When insurance coverage is not available for D2990, dental offices should provide transparent communication with patients prior to beginning treatment. This includes presenting a comprehensive cost estimate and exploring various payment alternatives. Offices might also consider implementing payment plan options or offering reduced rates for preventive treatments to make the procedure more financially accessible. Always verify with the specific insurance carrier, as policies and coverage rules can vary significantly between payers. Maintaining thorough documentation for D2990 will strengthen your position in any audit or appeal scenario.

What conditions or patient circumstances make D2990 treatment unsuitable?

The D2990 procedure is not recommended for lesions that have already formed cavities or for patients with inadequate oral hygiene practices who face elevated risk of continued tooth decay. The treatment is also inappropriate when there are signs of dentin involvement beneath the surface or when patients are unable to commit to proper follow-up appointments and ongoing care. Always verify with the specific insurance carrier, as policies and coverage rules can vary significantly between payers. Maintaining thorough documentation for D2990 will strengthen your position in any audit or appeal scenario.

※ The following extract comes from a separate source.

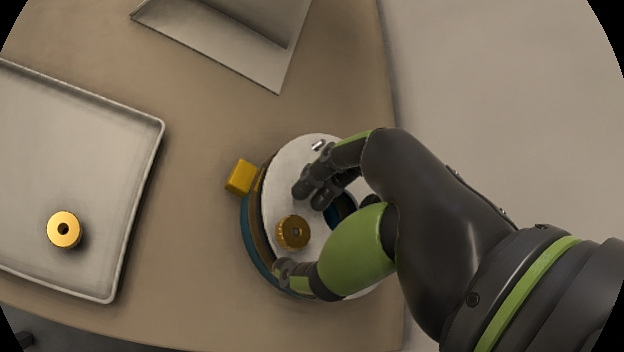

What is the typical reimbursement range for D2990?

Reimbursement for D2990 (resin infiltration for smooth surface lesions) varies based on geographic location, payer contract terms, and whether the patient has in-network or out-of-network coverage. Fee schedules are typically set by individual insurance carriers, so practices should verify expected reimbursement during benefits verification. If your practice consistently receives lower-than-expected payments for D2990, consider renegotiating your fee schedule with major payers or reviewing your UCR (Usual, Customary, and Reasonable) data for your region.

Does D2990 require prior authorization?

Prior authorization requirements for D2990 depend on the patient's specific insurance plan. Some carriers require advance approval for procedures coded under D2990, while others process claims without it. Best practice is to verify authorization requirements during insurance eligibility checks before the appointment. If prior authorization is required, submit the request with detailed clinical notes and supporting documentation to avoid delays in patient care and claim processing.